Une petite dose d’inflation est toujours bonne pour l’économie. Les banques centrales fixent généralement l’objectif de 2% par an comme une cible parfaite. Elle permet aux entreprises d’ancrer leurs anticipations de hausses des prix à moyen et long terme. Ce caractère prévisible est favorable à la prise de décision d’investir, car il réduit l’incertitude sur les revenus futurs engendrés par un projet.
Cela incite par ailleurs les ménages à placer leurs excédents de liquidités plutôt qu’à les thésauriser ou à les conserver sur leurs comptes bancaires. Une inflation modérée contribue donc à assurer l’équilibre entre le niveau d’épargne et celui de l’investissement, sans lequel les taux d’intérêt s’envolent, limitant ainsi les projets d’investissement des entreprises.
En Tunisie, nous sommes à une inflation à deux chiffres. Pour l’Etat, qui se préoccupe avant tout de ses recettes fiscales, c’est une aubaine. Il peut bénéficier d’un prix de base élevé pour les différents produits et services pour empocher des droits de consommation et une TVA encore plus importants. En 2021, ces deux taxes ont permis l’encaissement de 11 968 MTND. Ce chiffre est passé à 13 656 MTND en 2022 et serait de 15 151 MTND en 2023.

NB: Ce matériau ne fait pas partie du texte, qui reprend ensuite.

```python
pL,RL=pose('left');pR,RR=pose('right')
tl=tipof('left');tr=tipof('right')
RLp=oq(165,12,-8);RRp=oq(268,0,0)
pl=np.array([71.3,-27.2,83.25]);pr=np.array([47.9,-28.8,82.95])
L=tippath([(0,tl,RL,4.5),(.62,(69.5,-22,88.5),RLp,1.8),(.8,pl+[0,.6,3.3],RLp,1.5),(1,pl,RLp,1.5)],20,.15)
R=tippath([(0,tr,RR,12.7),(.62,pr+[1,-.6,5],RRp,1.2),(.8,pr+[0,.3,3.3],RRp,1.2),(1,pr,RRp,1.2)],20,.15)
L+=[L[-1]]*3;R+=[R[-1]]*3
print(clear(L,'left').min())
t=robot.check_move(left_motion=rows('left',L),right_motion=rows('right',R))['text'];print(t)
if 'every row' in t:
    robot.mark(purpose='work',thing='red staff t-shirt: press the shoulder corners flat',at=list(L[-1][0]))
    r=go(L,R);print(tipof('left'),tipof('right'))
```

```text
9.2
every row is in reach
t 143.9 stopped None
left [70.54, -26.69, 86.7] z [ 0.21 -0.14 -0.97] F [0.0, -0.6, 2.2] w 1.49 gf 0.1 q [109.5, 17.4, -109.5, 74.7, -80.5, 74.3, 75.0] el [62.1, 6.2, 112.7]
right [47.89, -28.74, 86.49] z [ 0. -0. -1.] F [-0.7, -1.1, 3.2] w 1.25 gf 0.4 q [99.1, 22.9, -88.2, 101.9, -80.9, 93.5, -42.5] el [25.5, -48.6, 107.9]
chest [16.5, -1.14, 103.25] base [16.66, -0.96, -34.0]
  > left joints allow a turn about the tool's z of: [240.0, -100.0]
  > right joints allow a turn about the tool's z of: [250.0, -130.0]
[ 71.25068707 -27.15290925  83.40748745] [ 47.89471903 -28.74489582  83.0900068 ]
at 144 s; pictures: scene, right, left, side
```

Des taux d’intérêt élevés sont également une bonne affaire. Les ménages épargnent davantage et les banques trouvent plus de ressources pour investir dans les titres de créance souverains, indispensables pour clôturer le budget. Les établissements financiers, principaux contributeurs à l’impôt sur les sociétés, vont gagner plus et payer encore plus d’impôts sur les bénéfices.
L’inflation mondiale est également une occasion pour justifier des mesures restrictives en matière d’importations, ainsi que la levée des subventions. Elle conduit à des droits de douane plus élevés, qui atteindraient un record cette année, selon les projections du ministère des Finances, à 2 060 MTND. Avec la stagnation de l’activité économique, une telle progression ne peut résulter que d’un effet prix.
Mais attention, cela ne peut fonctionner que pour une courte période. L’absence d’investissement va porter un coup fatal à la croissance et la création de richesse pour des années. Les entreprises qui vont se donner les moyens pour s’acquitter de leurs impôts en 2023 ne vont pas nécessairement les trouver pour le faire en 2024. L’impact social n’est pas mesurable et il serait grave de le négliger.